Nach den drei Pausen-Rückständen gegen Würzburg, Hoffenheim und Stuttgart hatte Wagner mit seiner Mannschaft besprochen, an welchen Stellschrauben es zu drehen gilt. Das Resultat gegen Bremen war eine 1:0-Führung zur Halbzeit – und eine ganz schwache Anfangsphase nach dem Seitenwechsel. „Wir hatten in den letzten Spielen Probleme in der zweiten Halbzeit, jetzt war es genau andersherum. Ich bin enttäuscht, dass wir den Mut verloren haben, weiter zu attackieren“, so Wagner.
Ich will einfach, dass wir mit diesem Verein Erfolg haben. Ich habe Bock auf die Jungs, habe Bock auf den Verein.
René Wagner
Der 38-Jährige trauerte dem verpassten zweiten Heimsieg hinterher – die Möglichkeit war da, hätte nur ergriffen werden müssen. „In der ersten Halbzeit hatten wir das Spiel unter Kontrolle, man denkt auch als Trainer: Heute haben wir eine riesige Chance, das Spiel zu gewinnen. Dann merkst du in der zweiten Halbzeit: Die Jungs haben ein paar Probleme. Dann ärgere ich mich.“ Dann wird notfalls auch die Bank malträtiert.

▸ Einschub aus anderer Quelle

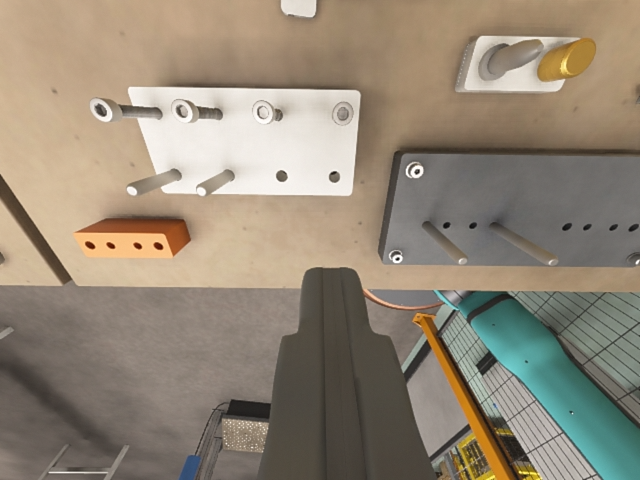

Wagner wurde auch nach Abpfiff noch einmal emotional, betonte: „Ich will einfach, dass wir mit diesem Verein Erfolg haben. Ich habe Bock auf die Jungs, habe Bock auf den Verein – wir alle haben Bock, hier gemeinsam richtig guten Fußball zu spielen.“ Und dafür müssen anhaltende Achillesfersen wie die eklatante Standardschwäche weiter bearbeitet werden.